当館について
昆蟲館
『ファーブル昆虫記』の翻訳者として、また数々の昆虫関係の著書で知られるフランス文学者の奥本大三郎先生からは、当プロジェクトの計画の初期段階から多大なご支援を賜っておりまして、開館にあたり当館の名誉館長に就任していただきました。また、当館の館名の揮毫をしていただき、昆虫館の土蔵の白壁にその文字を掲げさせていただきました。一般的にムシは「虫」と書きますが、「虫」は中国では蛇のマムシを意味するそうで「ギ」と読み、ムシは「蟲」が正式の字で「チュウ」と読むとのことです。したがって、奥本先生には「昆蟲館」と書いていただきました。そしてこの「昆蟲館」の文字は、正統派を目指す当館の立ち位置を示すにふさわしい、当館の象徴としたいと思います。
奥本名誉館長の近著

奥本大三郎名誉館長

虫の里
皆さま、「虫の里 福島・奥久慈」へようこそお越しくださいました。当館の開館にあたり、一言ご挨拶を申し上げます。私は長年にわたり捕虫網を片手に、世界の蝶類を収集研究してまいりまして、その研究の総集成として世界のアゲハチョウ全種を網羅した『世界のアゲハチョウ図説』を上梓いたしました。そしてそのコレクションを公開保存するために、この度、福島県矢祭町の江戸期から続く庄屋古民家「佐川家」を拠点とし、「虫の里 福島・奥久慈昆虫館」を開設する運びとなりました。またアマチュア研究者の皆さんの標本も広く受け入れたいと考えております。
当館は、単に昆虫標本を保管展示するだけでなく、生きた昆虫たちが息づく豊かな里山そのものを「昆虫の楽園」として皆さまにご提供したいと願っております。また稀少な昆虫標本の常設展示や特別企画展示を通じて、自然科学への知的好奇心を刺激する学びの場となることを目指しています。そして、子どもたちが安全に昆虫と触れ合い、将来の科学者へと羽ばたくきっかけとなれば、これほど嬉しいことはございません。
(館長:中江 信)
中江館長の書籍

中江信館長
標本の重要性
戦後の一時代を華々しく活躍していたアマチュア昆虫家たちの高齢化にともない、鬼籍に入られる方も少なくありません。そして、長年にわたって蒐集されてきた多数の貴重な標本が散逸、消滅することが現実の問題となり、危惧されています。一方、どこの公的博物館でも標本収蔵能力が限界に達して、とてもアマチュア研究者の標本を受け入れてもらえる余地がないのが現状です。

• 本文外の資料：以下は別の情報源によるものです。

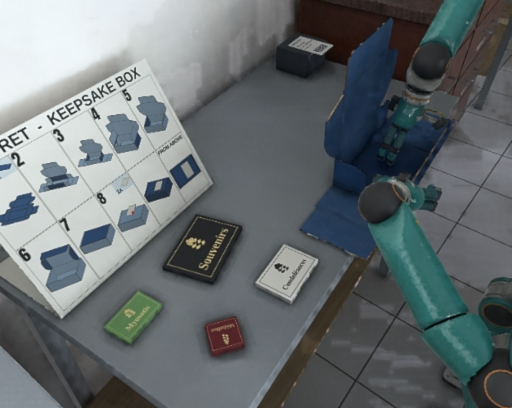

地球温暖化や自然破壊で昆虫たちの生息環境が狭められ、また国際的に天然資源の自国保護の風潮が高まったことで標本の持ち出しが厳しく制限される中、かつて国内外で集積された標本は得難いものとなり、ますます貴重なものとなっております。そこでこの昆虫館の収蔵施設が微力ながらそれらの標本の受け皿の一つになればと考えました。

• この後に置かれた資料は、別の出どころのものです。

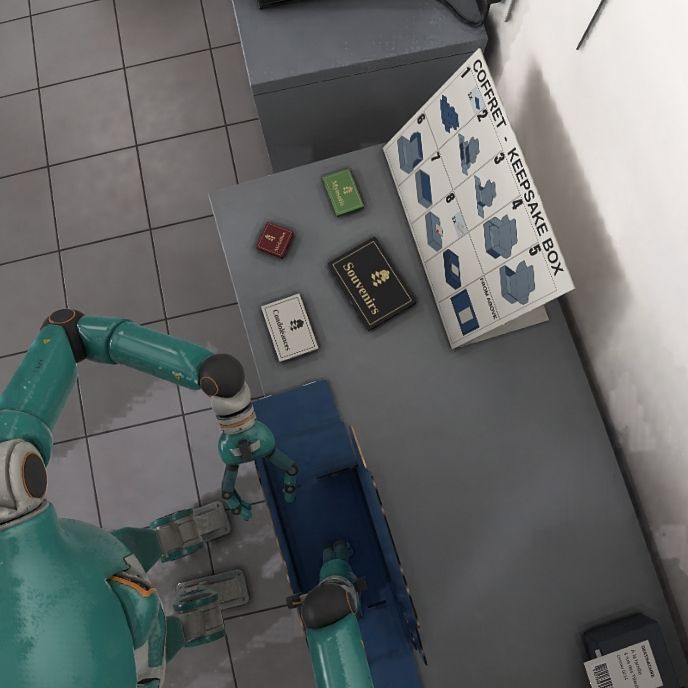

将来、生物の研究や分析技術がさらに進んで、いざ新しく分析しようと思った時に実物の標本は不可欠であり、無限の情報を秘めたタイムカプセルのようなものと考えています。そのためにも、きちんとしたラベルの付いた標本を残すことは次世代へ向けた私たちの責務と考えます。この昆虫館が将来の生物学の発展の一助となることを確信しております。